The present study also revealed a positive correlation between l-DOPA and the UPDRS scores in all PD patients. This would mean that increased UPDRS scores correlated with increased l-DOPA dosage. Further, only PD-non-depressed patients showed a statistically significant positive correlation between the rigidity sub-group of the UPDRS scale and the l-DOPA dosage, while the same results for the PD-depressed group were not statistically significant. This would imply that in PD-non-depressed patients, l-DOPA dosages were administered based on the worsening of the UPDRS score, while in PD-depressed the treatment was adjusted based on other considerations, possibly including the presence of depressive symptoms. On the other hand, previously it has been reported a significant positive correlation between depression and UPDRS motor scores, including tremor and akinesia (93). Additionally, depression has been shown to impair even more the motor symptoms in PD (94). Our study showed the absence of statistically significant differences between the two PD groups with respect to the UPDRS score. Thus, the possibility that l-DOPA was administered in PD-depressed patients based on non-motor considerations is to be considered, yet it is also possible that stronger complaints from patients about the motor symptoms might also be an argument for increasing the l-DOPA dosage.

Limitations

The present study has several limitations. First, we used the median of the BDI-II score as a limit between the two PD groups (PD-depressed and PD-non-depressed) and the results might be biased. However, BDI-II scale is not a diagnostic tool and thus reveals only the presence of depressive symptoms and it is often used and has been validated in PD population. In our study, its utility was confirmed by the significant statistical difference between the depressed and non-depressed groups with respect to l-DOPA dosage and cognitive performance on several neuropsychological tests. Second, our groups have a relatively low number of subjects. Third, the interaction between l-DOPA and dopamine agonists has not been ruled out and the effect of combination of both drugs on depressive symptoms has not been accounted. Fourth, one cannot conclude necessarily that dopamine overdosage in the ventral striatum induces functional impairment in the prefrontal cortex and, respectively, cognitive impairment only due to connectivity relationship between the two areas. Nevertheless, this study is strongly confirming the data from previous reports, and brings additional emphasize on l-DOPA influence.

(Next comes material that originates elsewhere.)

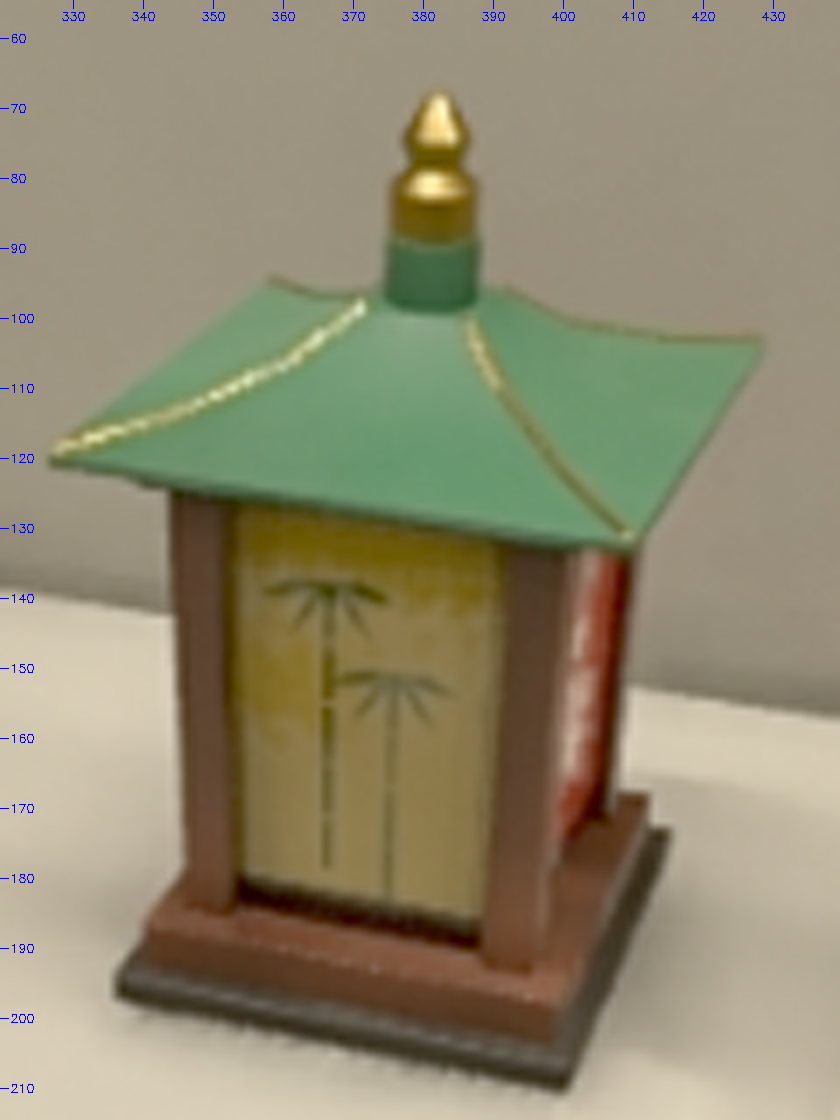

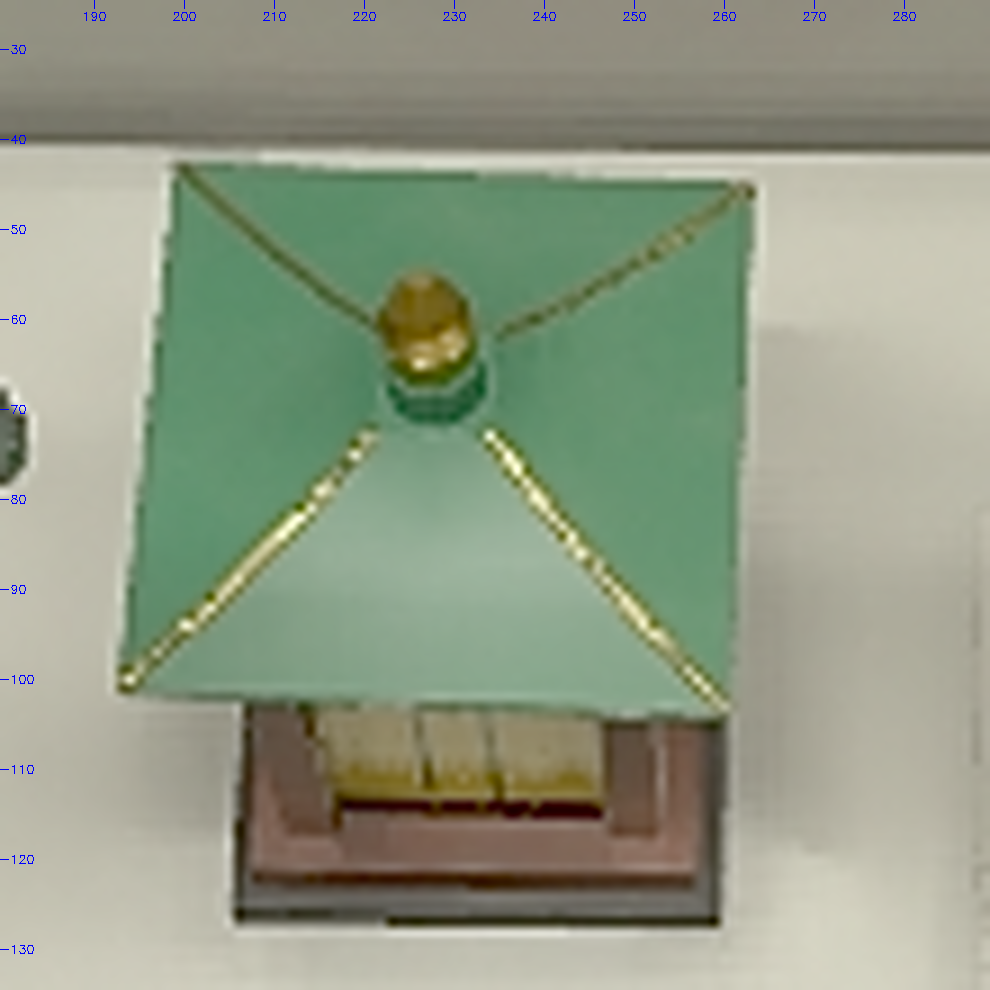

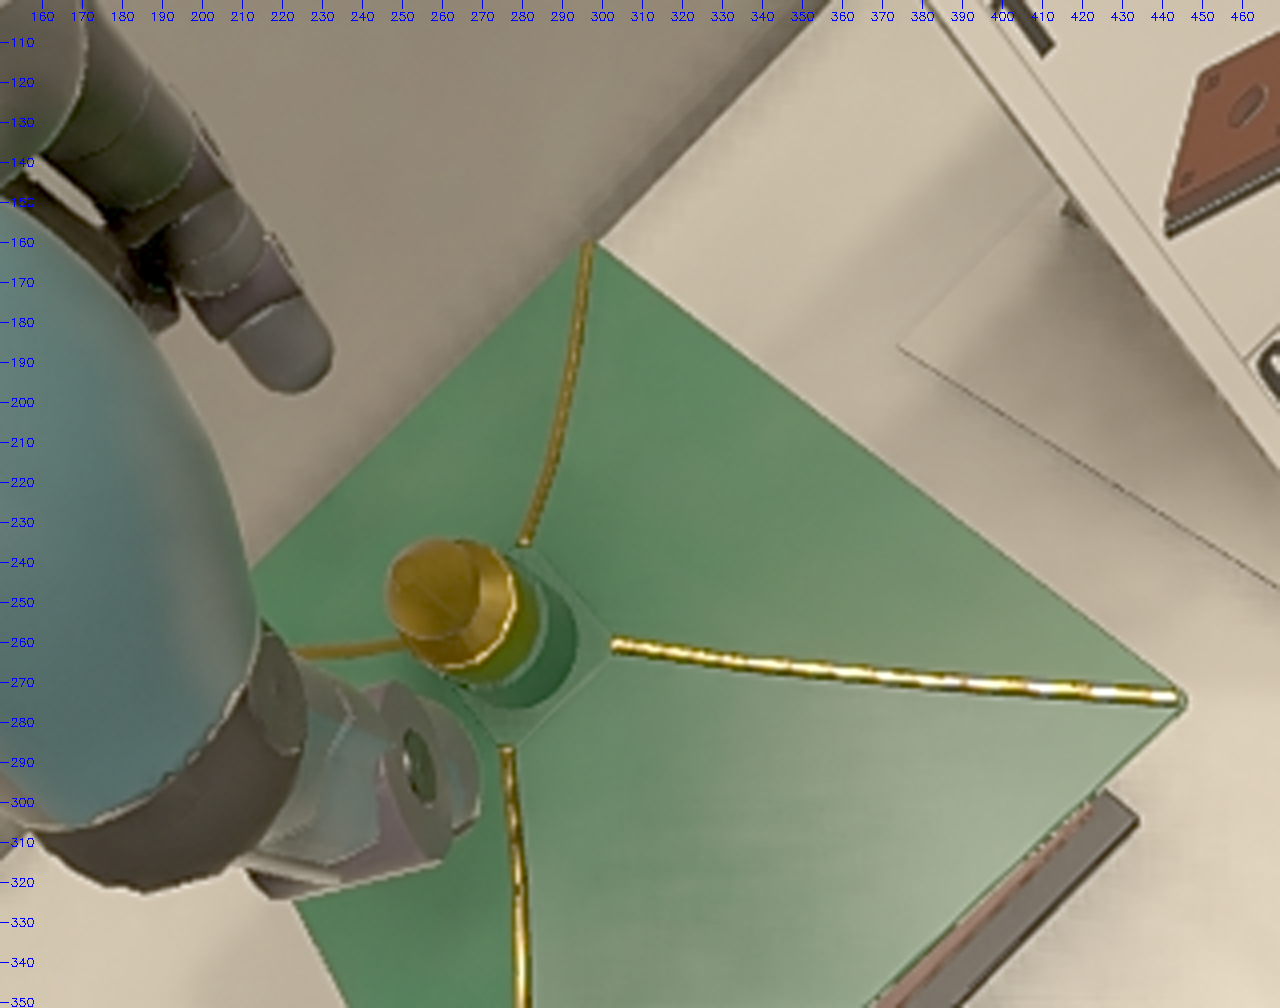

More research is needed to confirm the direction of the correlation between higher l-DOPA dosage and depressive symptoms.

Conclusion

In conclusion, the results of this study show that in PD patients, higher l-DOPA dosages correlate with worse depressive symptoms and possibly with decreased results in some cognitive performances. From this point of view, PD patients need to be better diagnosed with respect to depressive symptoms and need additional treatment adjustment when clinical manifestations of depression are present. This might be performed by reducing the l-DOPA dosage or by receiving treatment specific for depressive symptoms (such as selective serotonin reuptake inhibitors). Clinicians must be aware that dopaminergic drugs are not sufficient to alleviate depressive symptoms. Further longitudinal investigation is needed to confirm the present hypothesis.

Conflict of Interest Statement

Clotilde Degroot, Alexandru Hanganu, Christophe Bedetti, Béatriz Mejia-Constain, Marie-Andrée Bruneau: none. Oury Monchi: grants: Canadian Institutes of Health Research, Parkinson Society Canada, Natural Sciences and Engineering Research Council of Canada, Fonds de la Recherche Québec (Santé); Anne-Louise Lafontaine: Advisory Boards: UCB, Novartis, AbbVie; Honoraria: UCB, Novartis, AbbVie, Teva; Sylvain Chouinard: Consultancies: UCB, Novartis, AbbVie, Teva; Advisory Boards: UCB, Novartis, AbbVie, Teva; Partnerships: UCB, Novartis, AbbVie, Teva; Honoraria: UCB, Novartis, AbbVie, Teva.